En uno de sus artículos juveniles sobre cine, Borges ponderaba a una película en particular -no recordamos ahora cuál- como «una de las mejores que haya dado el cine argentino, es decir, una de las peores del mundo». Señaladamente, las actuaciones han sido siempre muy deficitarias en nuestras latitudes: por lo lentas, por lo previsibles, por lo sobreactuadas, como gusta decirse ahora. Bergoglio reproduce esas malas cualidades y sin embargo se lo aplaude, lo que da cuenta de una degradación del gusto del público orbital, que al menos antes pedía un mayor verismo en las tablas.


El drama de la Iglesia se convierte, a instancias de Francisco, en alegre mojiganga, en mascarada festiva. Lo suyo, depuesto el enojoso ceremonial y los paramentos otrora de rigor, ha devenido un unipersonal voluntariamente ascético en recursos escénicos, desharrapado si se quiere, que podría incluso llevar por lema el cínico programa que Lope señaló para sus comedias:
... como las paga el vulgo, es justo 
hablarle en necio para darle gusto.

Pero que, no habiendo nada oculto que no llegue a descubrirse, deja ver por esas siempre condenadas, mal selladas rendijas, cuánto toque a la ficción y cuánto a la realidad. Porque ocurre a menudo que, a expensas de un muy declamado irenismo, se agazapa un Robespierre. Como bien lo señala por estos días un entonado Cesare Baronio:

tener un Papa que se pone la nariz de payaso ya es bastante.

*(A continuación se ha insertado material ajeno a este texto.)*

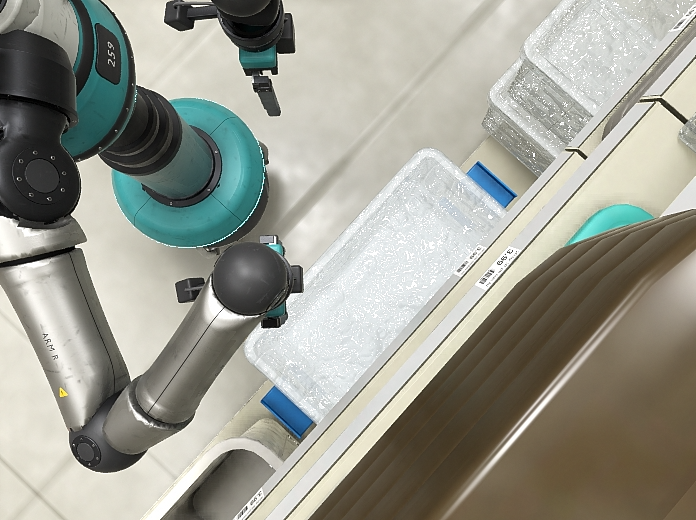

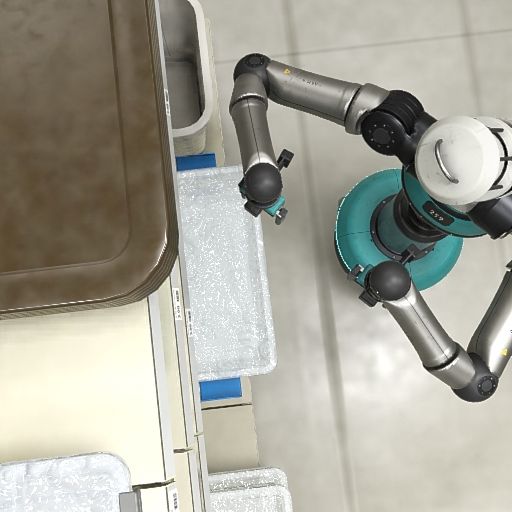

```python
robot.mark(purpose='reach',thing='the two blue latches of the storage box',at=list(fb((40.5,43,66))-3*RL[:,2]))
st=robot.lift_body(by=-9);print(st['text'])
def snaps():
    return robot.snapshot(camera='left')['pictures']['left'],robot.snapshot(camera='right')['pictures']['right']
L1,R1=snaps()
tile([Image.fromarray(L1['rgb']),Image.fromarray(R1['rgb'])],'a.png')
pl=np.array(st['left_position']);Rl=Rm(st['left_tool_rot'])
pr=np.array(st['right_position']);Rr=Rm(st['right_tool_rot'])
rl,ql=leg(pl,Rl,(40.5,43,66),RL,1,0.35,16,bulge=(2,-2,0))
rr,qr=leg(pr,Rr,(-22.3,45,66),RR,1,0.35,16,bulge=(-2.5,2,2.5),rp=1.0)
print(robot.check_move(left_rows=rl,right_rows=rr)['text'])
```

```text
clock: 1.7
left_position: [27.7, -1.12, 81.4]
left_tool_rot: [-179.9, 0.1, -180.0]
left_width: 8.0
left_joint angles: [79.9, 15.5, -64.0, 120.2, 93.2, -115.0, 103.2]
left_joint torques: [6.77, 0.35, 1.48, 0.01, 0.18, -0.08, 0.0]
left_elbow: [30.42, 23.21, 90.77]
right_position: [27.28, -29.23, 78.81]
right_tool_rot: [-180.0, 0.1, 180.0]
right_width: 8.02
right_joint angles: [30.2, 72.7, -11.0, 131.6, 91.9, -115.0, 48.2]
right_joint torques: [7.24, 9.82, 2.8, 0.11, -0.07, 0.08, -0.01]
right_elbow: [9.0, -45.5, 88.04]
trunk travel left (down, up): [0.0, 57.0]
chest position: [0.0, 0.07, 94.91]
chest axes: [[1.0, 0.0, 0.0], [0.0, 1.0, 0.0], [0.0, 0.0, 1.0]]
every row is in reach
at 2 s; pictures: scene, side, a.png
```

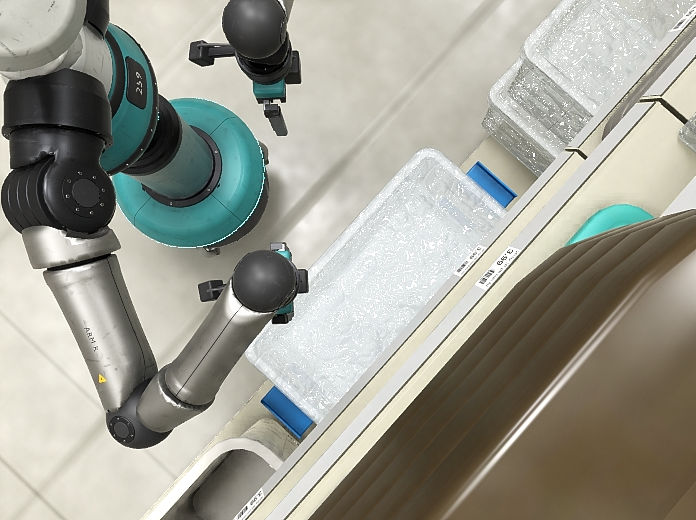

Alguno pensará que sufre de algún trastorno de la personalidad: explíquenle quién es el Papa y qué debe hacer, de lo contrario la próxima vez ya nadie le prestará atención. Quizás es justo esto lo que quieren Scalfari & Co.

A menos que...

A menos que no se trate sino de una máscara: mientras todos suponen hallarse ante un inofensivo simpaticón, se quita la nariz de clown y -¡epa!- le reaparece la tiara pontificia en la cabeza, en virtud de la cual remueve a Burke de la Congregación de los Obispos y manda a paseo al cardenal Piacenza y se apresura a reformar la liturgia. Porque, no lo olvidemos, puede incluso bailar el tango y chacotear con los futbolistas, pero sabe muy bien dónde quiere llegar y, Papa o no Papa, tiene los instrumentos para lograrlo.